The accompanying video features a greying Chadwick walking around a seaside
town including along a pier and through a games arcade. There’s little in the
way of politics or diatribes on the way of the modern world on the dozen tracks
– that’s just not Chadwick’s style – and love and how it spins a web around our
hearts and minds are instead front of house.
Any
suggestion this might be a solo album is augmented by the resurrection of a
song from Chadwick’s brief turn as a solo artist in the late 1990s. ‘Laughter
and Honey’ was a beautiful, mainly acoustic B-side; as the renamed ‘Into the
Laughter’ it is a full minute shorter but has electric guitars and a full band.

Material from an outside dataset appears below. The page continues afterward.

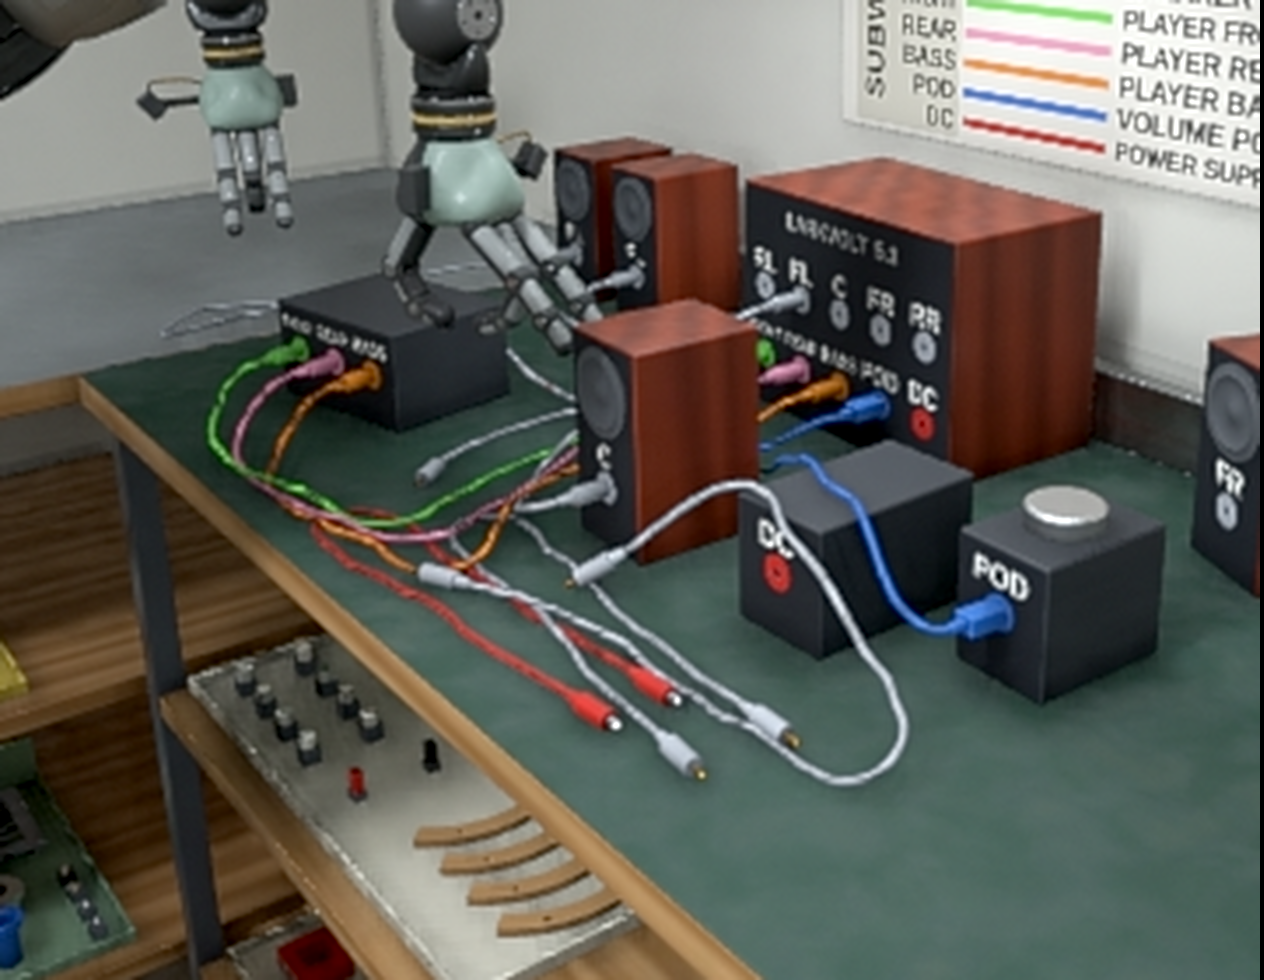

That clearly is the intention: to turn a very much one-man effort into a team
endeavour. And it certainly benefits from four pairs of hands working in unison
with Keith Osborne’s guitar playing very much to the fore. Another highlight is
the album opener ‘Sweet Loser’ which begins with harmonica playing which is superseded
by a drone riff that builds into something quite stunning.
‘Melody
Rose’ is quite grungy. If there is a past reference in this song, it is to the
critically panned Audience With the Mind (1993), an album that probably should
have been re-recorded or released as an EP. Nevertheless, like that particular
work, I have come to love this in its own way. The bassline parties with the
drums in a manner I never thought possible.
It
is certainly a ubiquitous album, and there’s a couple of numbers in ‘Queen of
Song’ and ‘In My Mind’ that suggest Chadwick has been listening to authentic
Americana music. The former has touches of blues; the latter a tinge of country
music. Curiously, Chadwick’s languid vocals on ‘In My Mind’ remind me of Nigel
Blackwell of Half Man Half Biscuit. Without the deadpan humour.
State
of Grace is a varied album that takes the listener on a trip across the
Atlantic. Yes, it certainly sounds like peak House of Love from 1987 to 1993
but there’s traces of more recent work at times. It has the sound of four
people gelling fairly quickly, but also of one man in charge and make no
mistake this is a Guy Chadwick-fuelled project. How this record would have eventuated
if Terry Bickers and his two mates were on board is impossible to determine. I
suspect it would have been different in good and bad ways. But we have an album
I think the House of Love can be proud of.